Non-Parametric Bayesian - Expert Opinion
Example: Non-Parametric Bayesian with Prior Information from Expert Opinion
Suppose you wanted to know the reliability of a system and you had the following prior knowledge of the system:
- Lowest possible reliability: a = 0.8
- Most likely reliability: b = 0.85
- Highest possible reliability: c = 0.97
This information can be used to approximate the expected value and the variance of the prior system reliability.

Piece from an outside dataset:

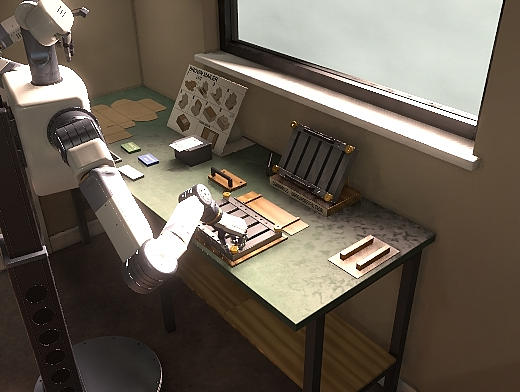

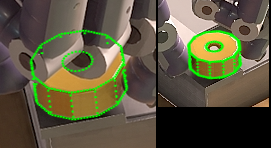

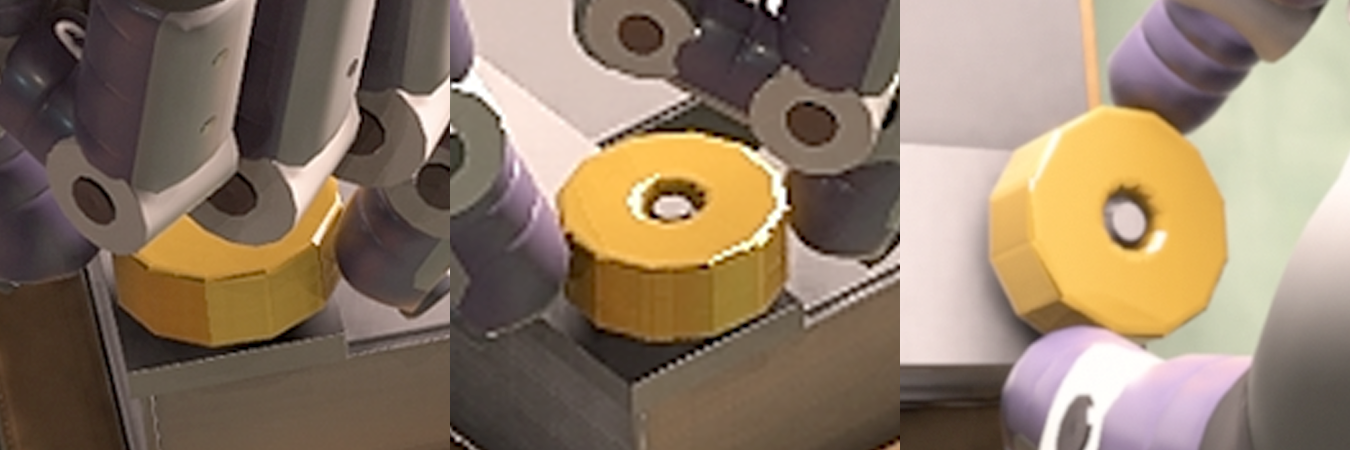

- [math]\displaystyle{ E\left(R_{0}\right)=\frac{a+4b+c}{6}=0.861667 }[/math]
- [math]\displaystyle{ Var({{R}_{0}})={{\left( \frac{c-a}{6} \right)}^{2}}=0.000803 }[/math]

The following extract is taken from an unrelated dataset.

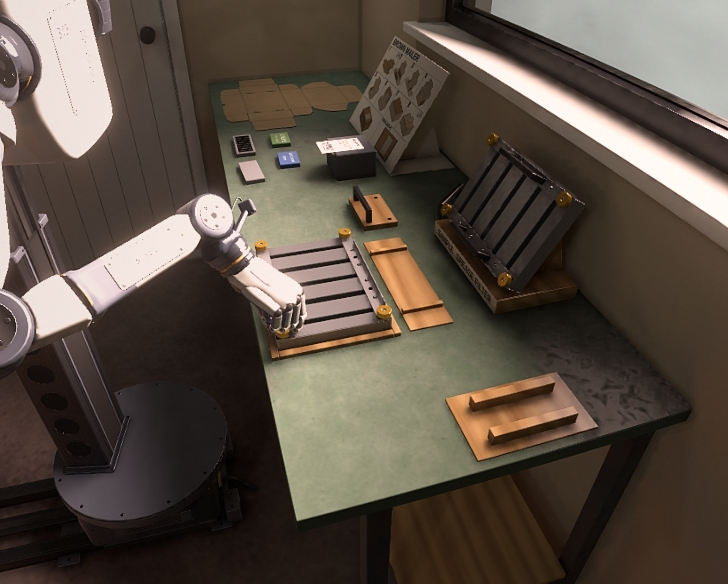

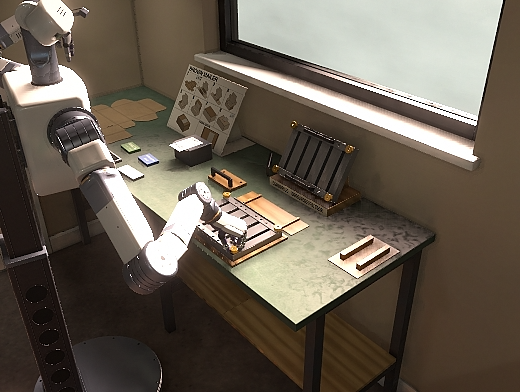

These approximations of the expected value and variance of the prior system reliability can then be used to estimate [math]\displaystyle{ \alpha_{0} }[/math] and [math]\displaystyle{ \beta_{0} }[/math] used in the beta distribution for the system reliability, as given next:
- [math]\displaystyle{ \alpha\,\!_{0}=E\left(R_{0}\right)\left[\frac{E\left(R_{0}\right)-E^{2}\left(R_{0}\right)}{Var\left(R_{0}\right)}-1\right]=127.0794 }[/math]
- [math]\displaystyle{ \beta\,\!_{0}=\left(1-E\left(R_{0}\right)\right)\left[\frac{E\left(R_{0}\right)-E^{2}\left(R_{0}\right)}{Var\left(R_{0}\right)}-1\right]=20.40153 }[/math]
With [math]\displaystyle{ \alpha_{0} }[/math] and [math]\displaystyle{ \beta_{0} }[/math] known, any single value of the four quantities system reliability R, confidence level CL, number of units n, or number of failures r can be calculated from the other three using the beta distribution function:
- [math]\displaystyle{ 1-CL=\text{Beta}\left(R,\alpha,\beta\right)=\text{Beta}\left(R,n-r+\alpha_{0},r+\beta_{0}\right) }[/math]
Solve for System Reliability R
Given CL = 0.9, n = 20, and r = 1, using the above prior information to solve R.
First, we get the number of successes: s = n – r = 19. Then the parameters in the posterior beta distribution for R are calculated as:
- [math]\displaystyle{ \alpha\,\!=\alpha\,\!_{0}+s=146.0794 }[/math]
- [math]\displaystyle{ \beta\,\!=\beta\,\!_{0}+r=21.40153 }[/math]
Finally, from this posterior distribution, the system reliability R at a confidence level of CL=0.9 is solved as:
- [math]\displaystyle{ R=\text{BetaINV}\left(1-CL,\alpha\,\!,\beta\,\!\right)=0.838374 }[/math]
Solve for Confidence Level CL
Given R = 0.85, n = 20, and r = 1, using the above prior information on system reliability to solve for CL.
First, we get the number of successes: s = n – r = 19. Then the parameters in the posterior beta distribution for R are calculated as:
- [math]\displaystyle{ \alpha\,\!=\alpha\,\!_{0}+s=146.07943 }[/math]
- [math]\displaystyle{ \beta\,\!=\beta\,\!_{0}+r=21.40153 }[/math]
Finally, from this posterior distribution, the corresponding confidence level for reliability R=0.85 is:
- [math]\displaystyle{ CL=\text{Beta}\left(R,\alpha,\beta\right)=0.81011 }[/math]
Solve for Sample Size n
Given R = 0.9, CL = 0.8, and r = 1, using the above prior information on system reliability to solve the required sample size in the demonstration test.
Again, the above beta distribution equation for the system reliability can be utilized. The figure below shows the result from Weibull++. The results show that the required sample size is 103. Weibull++ always displays the sample size as an integer.